Emmanuel Macron pledges tax cuts in bid to quell yellow vest protests

Emmanuel Macron has pledged to reduce taxes for the middle class and warned of the threat of illegal immigration in a bid to end five months of yellow vest protests.

In a televised speech from the Elysee Palace, the French leader said he was committed to tackling the issues raised by the demonstrators – including high taxes, stagnant wages and unemployment.

He also unveiled measures to boost pensions, help single parents, ensure a more representative parliament and ease rules on referendums, which he hopes will take the edge of protests that have gone on for 23 consecutive weeks.

On immigration, the president said: “To be welcoming, you need to have a house.
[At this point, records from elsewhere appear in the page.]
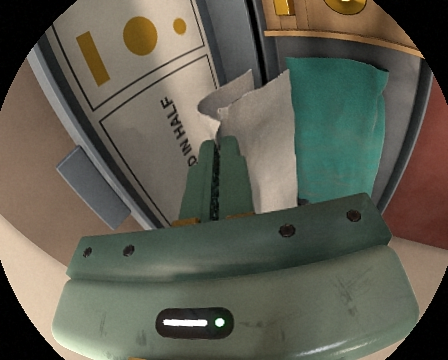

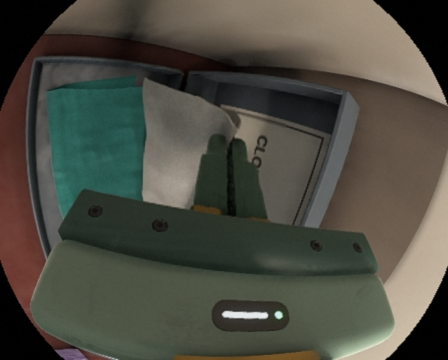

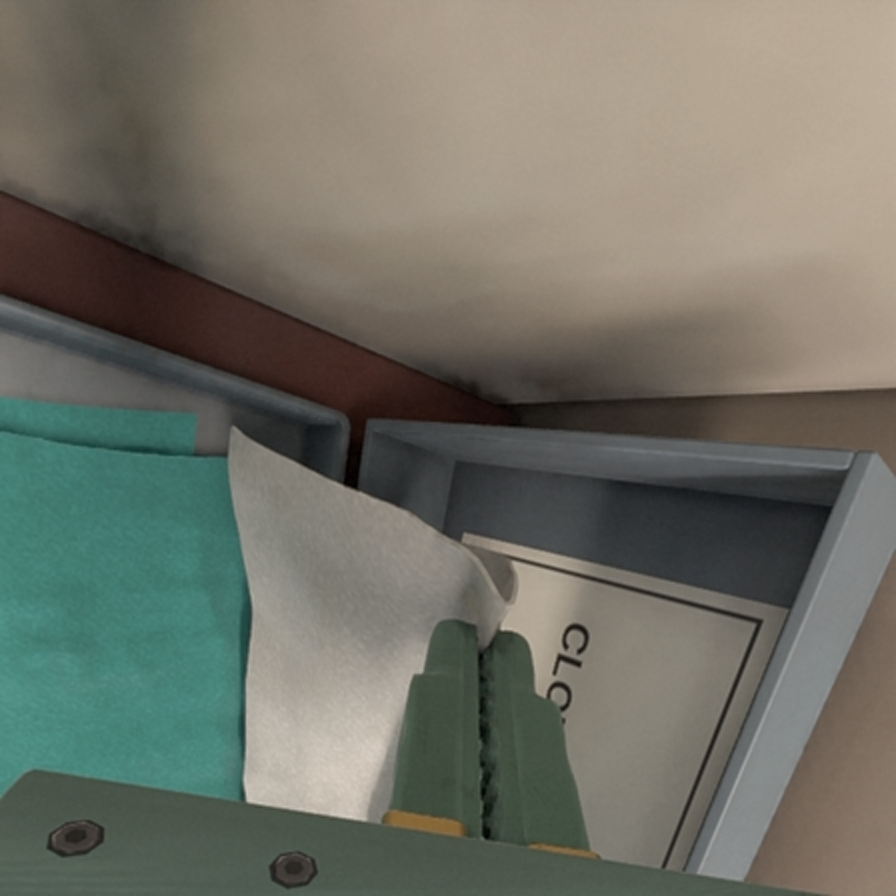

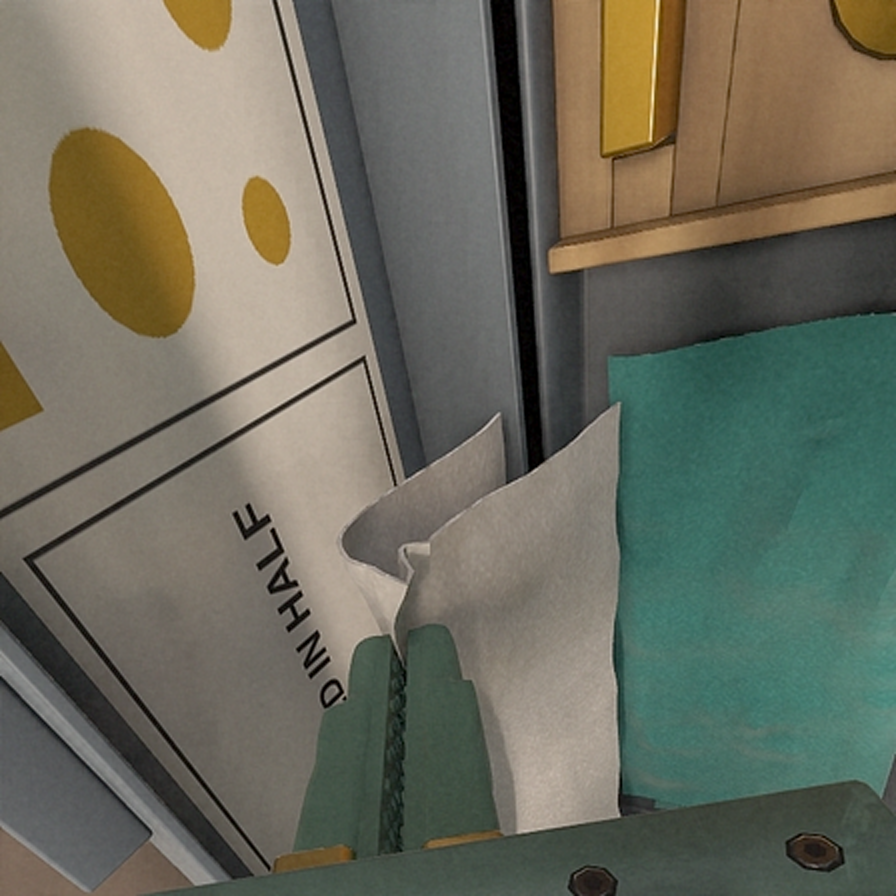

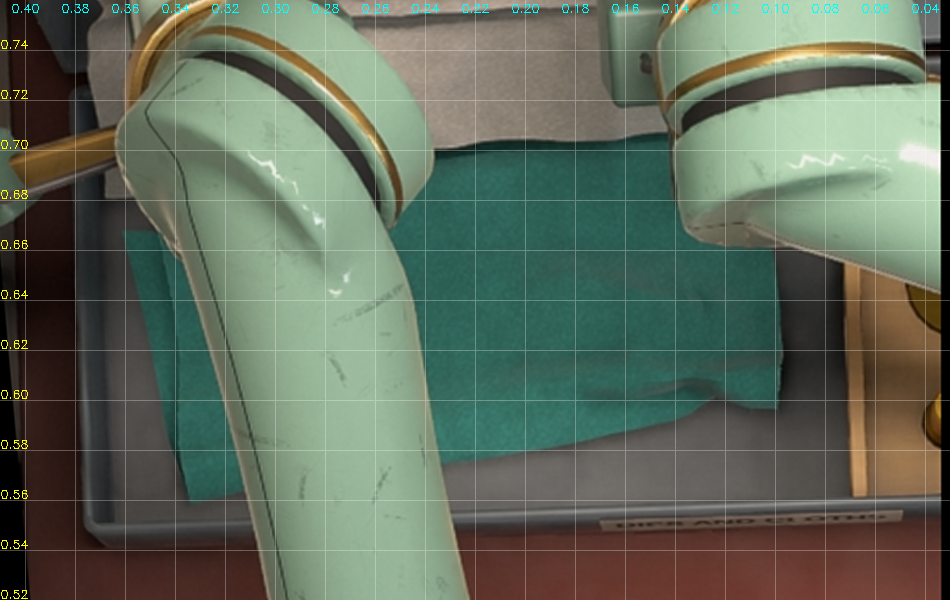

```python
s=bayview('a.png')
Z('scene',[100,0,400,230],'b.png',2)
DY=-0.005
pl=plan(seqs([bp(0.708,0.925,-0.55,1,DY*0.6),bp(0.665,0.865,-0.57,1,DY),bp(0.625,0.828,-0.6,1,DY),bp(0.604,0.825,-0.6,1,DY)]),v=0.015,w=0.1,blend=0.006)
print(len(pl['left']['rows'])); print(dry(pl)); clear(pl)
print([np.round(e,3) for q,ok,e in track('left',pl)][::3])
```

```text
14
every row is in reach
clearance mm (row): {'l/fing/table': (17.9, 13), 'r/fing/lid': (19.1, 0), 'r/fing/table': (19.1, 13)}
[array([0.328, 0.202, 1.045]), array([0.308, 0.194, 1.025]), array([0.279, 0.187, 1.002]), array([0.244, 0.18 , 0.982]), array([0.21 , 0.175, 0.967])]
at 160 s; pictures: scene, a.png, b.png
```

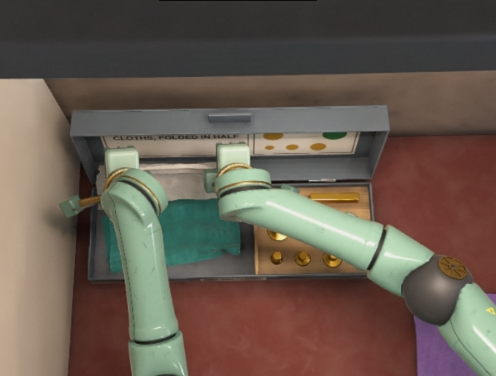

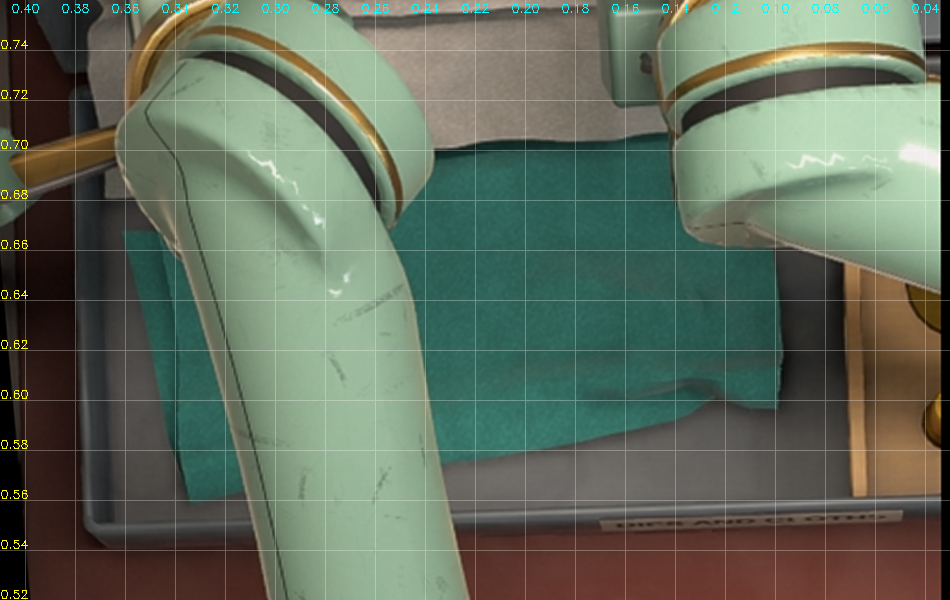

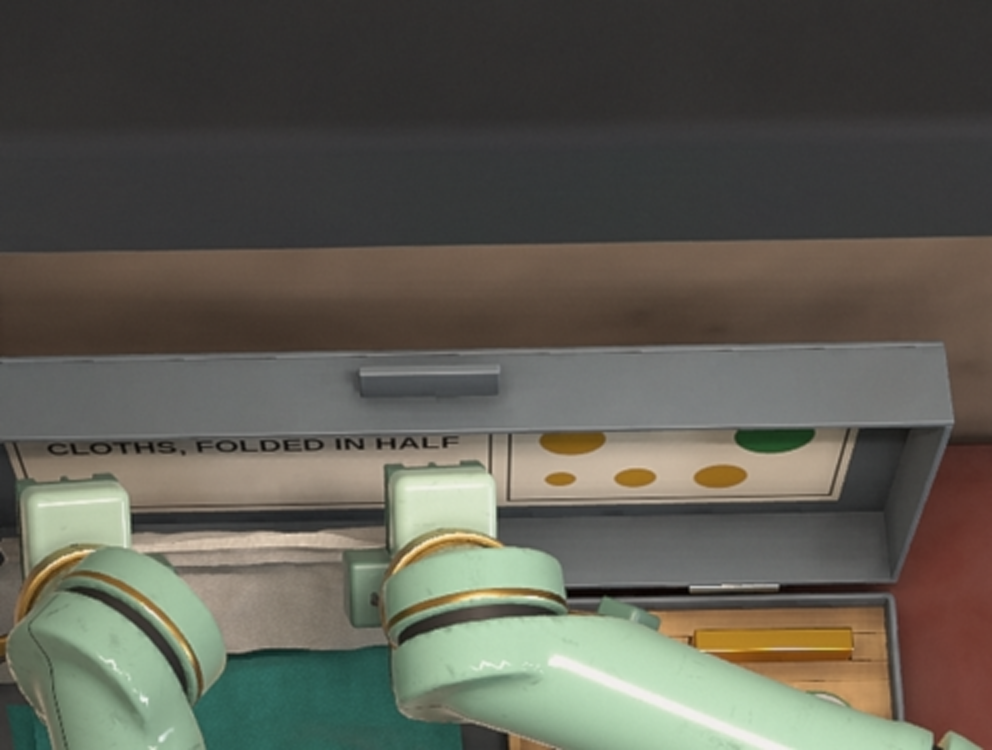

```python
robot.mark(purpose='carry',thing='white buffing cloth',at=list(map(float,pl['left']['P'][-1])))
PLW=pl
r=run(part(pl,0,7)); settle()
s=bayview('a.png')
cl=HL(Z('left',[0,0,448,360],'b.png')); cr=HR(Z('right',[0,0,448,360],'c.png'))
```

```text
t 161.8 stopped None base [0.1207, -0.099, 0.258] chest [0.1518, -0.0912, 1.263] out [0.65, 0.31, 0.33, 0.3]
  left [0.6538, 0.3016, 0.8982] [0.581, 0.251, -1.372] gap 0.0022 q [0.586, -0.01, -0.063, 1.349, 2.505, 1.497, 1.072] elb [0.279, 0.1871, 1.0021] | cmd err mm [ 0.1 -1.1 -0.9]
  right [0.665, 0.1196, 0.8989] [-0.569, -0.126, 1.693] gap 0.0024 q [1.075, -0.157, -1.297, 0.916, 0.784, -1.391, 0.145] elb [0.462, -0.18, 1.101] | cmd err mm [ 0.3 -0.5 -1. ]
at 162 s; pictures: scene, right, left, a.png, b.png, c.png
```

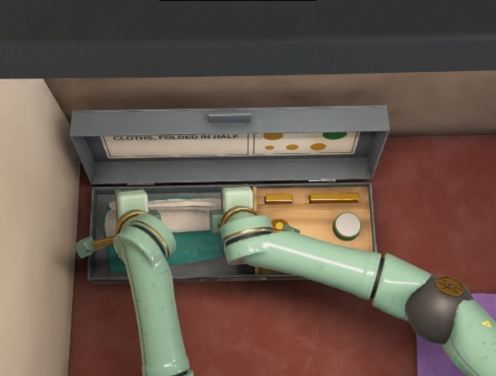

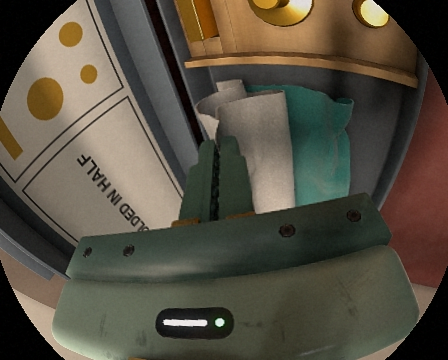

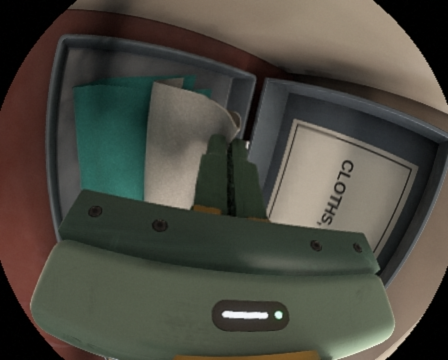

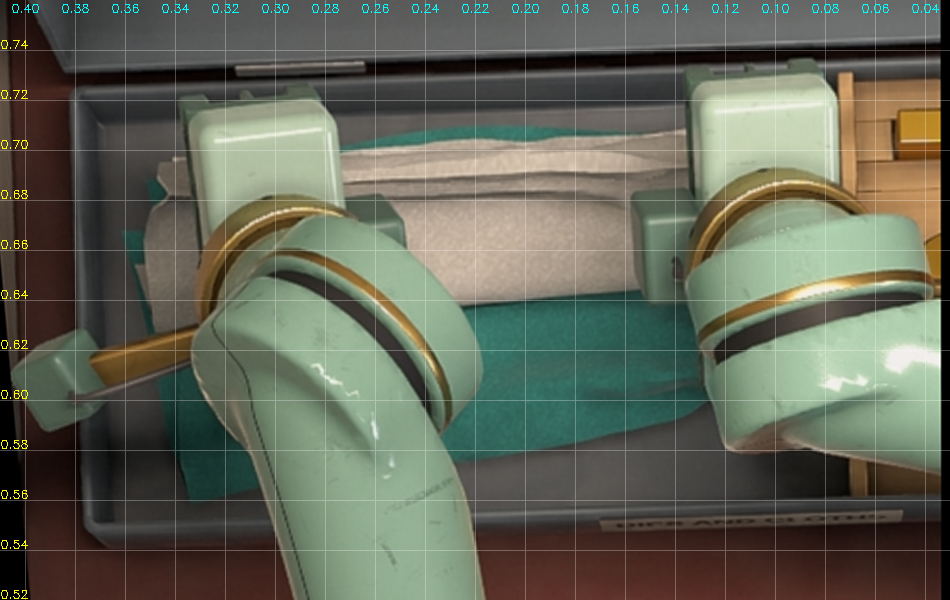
So we need borders, borders to be respected, we need rules.”

And in what might be viewed as another Brexit barb, he said of referendums: “I don’t believe in permanent referendums, because referendums don’t allow for difficult decisions at the time when they must be made.”

It remains to be seen whether his intervention will have the desired impact, with critics likely to dismiss his proposals as too little too late.

Mr Macron has already made some concessions, including scrapping tax rises for fuel and on retirees, and bringing in a monthly bonus to increase the minimum wage, but they have made little difference.

The protests, which started in November over the planned fuel tax hike, have continued.

Those involved see the centrist Mr Macron, a former investment banker, as leading a government that favours the rich, with many claiming that they cannot pay their bills due to high living costs.

He has repeatedly refused to reintroduce a wealth tax on France’s richest people.

Mr Macron – who also used his address to again stress the importance of a “strong” Europe – had planned to make some economic announcements last week, but they were postponed due to the Notre Dame fire.

Government officials will meet next week to map out a schedule to implement the new measures, which Mr Macron will hope might help further nudge up his approval ratings.

Polls showed his popularity hovered around low levels for more than a year, but it has increased recently as he traversed the country taking part in the national debate over the protests.